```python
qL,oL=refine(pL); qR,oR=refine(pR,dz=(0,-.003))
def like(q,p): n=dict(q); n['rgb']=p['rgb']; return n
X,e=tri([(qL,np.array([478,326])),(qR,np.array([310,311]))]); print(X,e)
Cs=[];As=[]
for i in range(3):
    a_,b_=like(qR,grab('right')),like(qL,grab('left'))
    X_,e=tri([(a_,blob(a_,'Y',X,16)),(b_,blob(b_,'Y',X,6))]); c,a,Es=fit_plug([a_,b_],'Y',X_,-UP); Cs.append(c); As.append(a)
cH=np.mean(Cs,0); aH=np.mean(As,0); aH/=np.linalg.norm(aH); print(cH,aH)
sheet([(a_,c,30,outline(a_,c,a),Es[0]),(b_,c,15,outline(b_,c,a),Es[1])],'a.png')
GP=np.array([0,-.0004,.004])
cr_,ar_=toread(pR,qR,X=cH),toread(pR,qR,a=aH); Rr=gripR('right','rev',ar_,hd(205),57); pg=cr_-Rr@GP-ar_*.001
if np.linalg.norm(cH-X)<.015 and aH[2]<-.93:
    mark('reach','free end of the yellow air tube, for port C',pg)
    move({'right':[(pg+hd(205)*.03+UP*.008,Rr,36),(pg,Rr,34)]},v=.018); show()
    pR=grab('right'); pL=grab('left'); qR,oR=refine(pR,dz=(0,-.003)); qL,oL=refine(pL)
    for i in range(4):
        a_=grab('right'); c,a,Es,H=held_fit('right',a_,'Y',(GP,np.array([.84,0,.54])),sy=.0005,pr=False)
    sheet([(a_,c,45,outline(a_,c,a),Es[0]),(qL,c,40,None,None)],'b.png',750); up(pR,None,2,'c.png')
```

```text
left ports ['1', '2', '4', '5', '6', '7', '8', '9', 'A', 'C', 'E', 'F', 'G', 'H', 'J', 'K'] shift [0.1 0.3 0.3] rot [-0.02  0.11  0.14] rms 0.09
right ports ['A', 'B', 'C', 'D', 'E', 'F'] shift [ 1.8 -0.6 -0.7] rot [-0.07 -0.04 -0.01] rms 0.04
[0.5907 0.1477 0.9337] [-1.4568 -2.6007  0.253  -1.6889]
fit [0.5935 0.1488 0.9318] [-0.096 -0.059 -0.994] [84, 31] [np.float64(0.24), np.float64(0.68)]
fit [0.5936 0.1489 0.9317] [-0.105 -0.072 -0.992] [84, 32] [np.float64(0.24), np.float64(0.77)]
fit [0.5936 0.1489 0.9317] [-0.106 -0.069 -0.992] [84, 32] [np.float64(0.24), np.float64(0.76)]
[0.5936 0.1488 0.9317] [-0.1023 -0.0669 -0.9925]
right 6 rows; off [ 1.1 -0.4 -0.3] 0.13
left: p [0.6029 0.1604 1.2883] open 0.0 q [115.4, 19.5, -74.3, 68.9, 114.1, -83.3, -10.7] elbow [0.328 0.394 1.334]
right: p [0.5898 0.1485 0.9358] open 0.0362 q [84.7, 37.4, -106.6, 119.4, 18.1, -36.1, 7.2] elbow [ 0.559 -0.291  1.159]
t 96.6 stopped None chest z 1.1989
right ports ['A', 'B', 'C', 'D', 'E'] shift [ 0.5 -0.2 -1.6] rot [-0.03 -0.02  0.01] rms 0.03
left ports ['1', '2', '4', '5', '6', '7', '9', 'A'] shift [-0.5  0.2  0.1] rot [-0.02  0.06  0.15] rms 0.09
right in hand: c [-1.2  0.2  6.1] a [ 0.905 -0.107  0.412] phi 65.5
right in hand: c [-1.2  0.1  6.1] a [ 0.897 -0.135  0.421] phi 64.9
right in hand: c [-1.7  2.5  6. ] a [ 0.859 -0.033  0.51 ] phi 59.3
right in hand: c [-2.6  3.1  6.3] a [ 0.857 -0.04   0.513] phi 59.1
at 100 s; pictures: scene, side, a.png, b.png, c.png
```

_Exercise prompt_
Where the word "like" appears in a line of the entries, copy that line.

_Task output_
def like(q,p): n=dict(q); n['rgb']=p['rgb']; return n
    a_,b_=like(qR,grab('right')),like(qL,grab('left'))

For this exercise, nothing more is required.